1.-Neural program synthesis aims to generate programs from input-output examples using neural networks.

2.-Existing neural program architectures like NPI have challenges with generalization to more complex inputs and lack proof of generalization.

3.-The paper introduces recursion into neural program architectures to address the generalization challenges.

4.-NPI consists of a controller LSTM that executes programs by selecting actions to modify the environment or call functions.

5.-NPI is trained on execution traces showing the sequence of actions, not just input-output examples.

6.-A recursive NPI program contains function calls that invoke the same function, allowing the trace length to vary with input complexity.

7.-Grade-school addition is used as an example task, with the ADD1, LSHIFT and CARRY functions.

8.-Non-recursive addition requires a fixed-length trace proportional to input length, while recursive addition has a variable-length trace with recursive calls.

9.-Recursion enables generalization because the learned network only needs to handle the base cases and recursive calls.

10.-Recursion also enables a tractable verification set to prove generalization, since only base cases and recursive calls are needed.

11.-To learn recursive NPI programs, the same architecture is used but trained on recursive traces instead of non-recursive traces.

12.-Perfect generalization of the learned program is verified by matching its execution to an oracle on a verification set.

13.-The verification set covers all base cases and recursive function calls to achieve full coverage with a finite set.

14.-Without recursion, the verification set would need to cover all input lengths, which is intractable.

15.-Experiments are conducted on tasks like addition, bubble sort, topological sort, and quicksort.

16.-The recursive NPI programs achieve 100% accuracy on all test problems, while non-recursive versions degrade on longer inputs.

17.-The learned recursive programs are successfully verified to have provably perfect generalization using the oracle matching procedure.

18.-This paper is the first to introduce and demonstrate the benefits of recursion in neural program architectures.

19.-Recursive neural programs can generalize better to more complex inputs compared to non-recursive programs.

20.-Recursive neural programs also enable a proof of generalization, which was not possible with non-recursive programs.

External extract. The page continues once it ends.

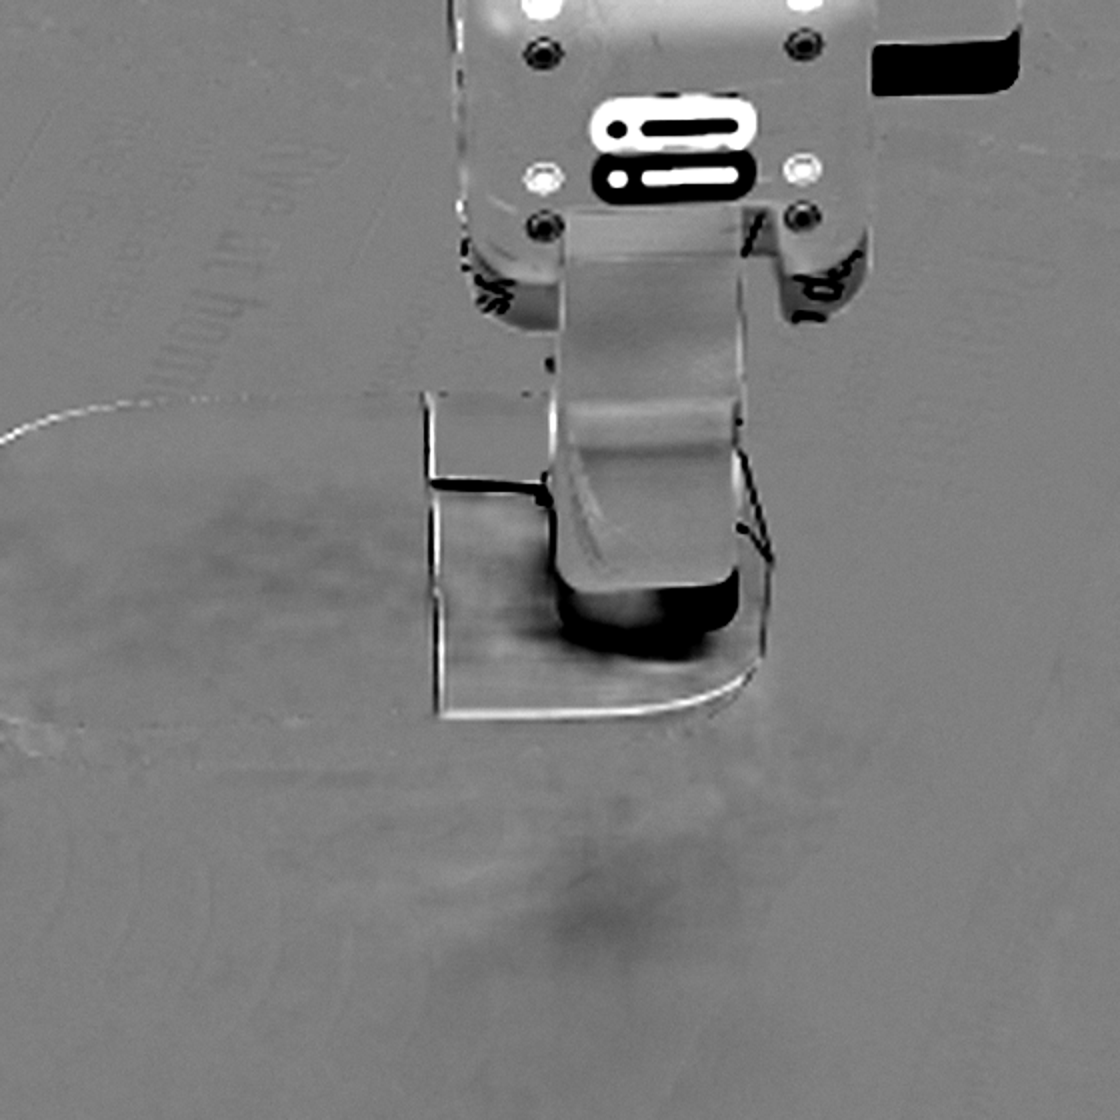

21.-The paper's results show recursion is an important concept for neural program architectures to handle more complex problems.

22.-As a first step, the paper incorporated recursion into the NPI architecture specifically.

23.-Explicit recursive execution traces were used to train the recursive NPI programs in a supervised way.

24.-Future work could extend the recursive approach to other neural architectures beyond just NPI.

25.-Less supervised training methods that don't require explicit recursive traces could be explored to learn recursive programs.

26.-Input-output examples could potentially be used to induce recursive programs instead of full execution traces.

27.-Domains beyond program synthesis, such as perception and control problems, could benefit from the recursive neural program approach.

28.-The paper demonstrated strong empirical generalization results from using recursive neural programs compared to non-recursive baselines.

29.-The paper also provided a novel verification procedure to prove the perfect generalization of recursive neural programs.

30.-Incorporating recursion is an important step forward for neural program synthesis to solve more complex and realistic problems.